The Chinese government's delayed response and mishandling of COVID-19 have caused the global pandemic since 2020. Authorities also detained Chinese people for rumor-mongering, censored online discussions of the outbreak, and curbed media reporting. According to Human Rights Watch's China report, in areas under lockdown, particularly in Wuhan in early 2020 and in Xinjiang in August, authorities failed to ensure appropriate access to medical care, food, and other necessities. In Xinjiang, authorities forced some residents to take traditional Chinese medicine, sealed their apartment doors with iron bars, and chained those who violated lockdown measures to metal posts. Authorities across the country blocked family members of those who died of the virus from bringing allegations of negligence against the government, hospitals, and quarantine hotels.

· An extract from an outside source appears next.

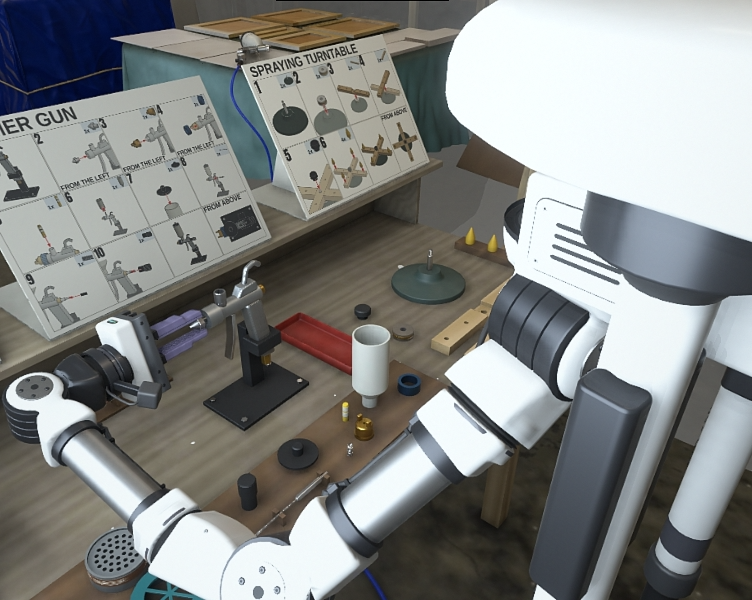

Apart from the inhumane lockdown, the government also detained and charged those trying to reveal and spread the truth of the unlawful measures regarding COVID-19. Authorities detained lawyer and citizen journalist Chen Qiushi, businessman Fang Bin, activist Zhang Zhan, and others for their independent reporting on the outbreak in Wuhan. Beijing police detained Chen Mei and Cai Wei for archiving censored news articles, interviews, and personal accounts related to the outbreak.


What to do:


First, please keep calling for international support, especially free world leaders and influential figures, to press CCP and the Chinese government to stop the human rights abuses and violations on Chinese people. For example, let's call on the Government of the United States and like-minded allies and partners to support human rights in China, and let's call on technological giants to develop tech support and enable free expression and information in China.


Second, please contact your Representatives and/or Senators to support the bills condemning the wrongdoings of CCP and the Chinese government. For example, Rep. Mike Gallagher (R-WI) introduced the resolution “condemning the Chinese Communist Party for 100 years of gross violations of human rights and standing with the Chinese people in their struggle for liberty” on Friday, June 25, 2021, ahead of the CCP’s centenary anniversary on July 1.


For 100 years, CCP has kept bringing disasters to our common humanity. Now as it increases repression in China internally and expands aggression externally, we must take actions to stop its human rights abuses and bring freedom and democracy for people in China.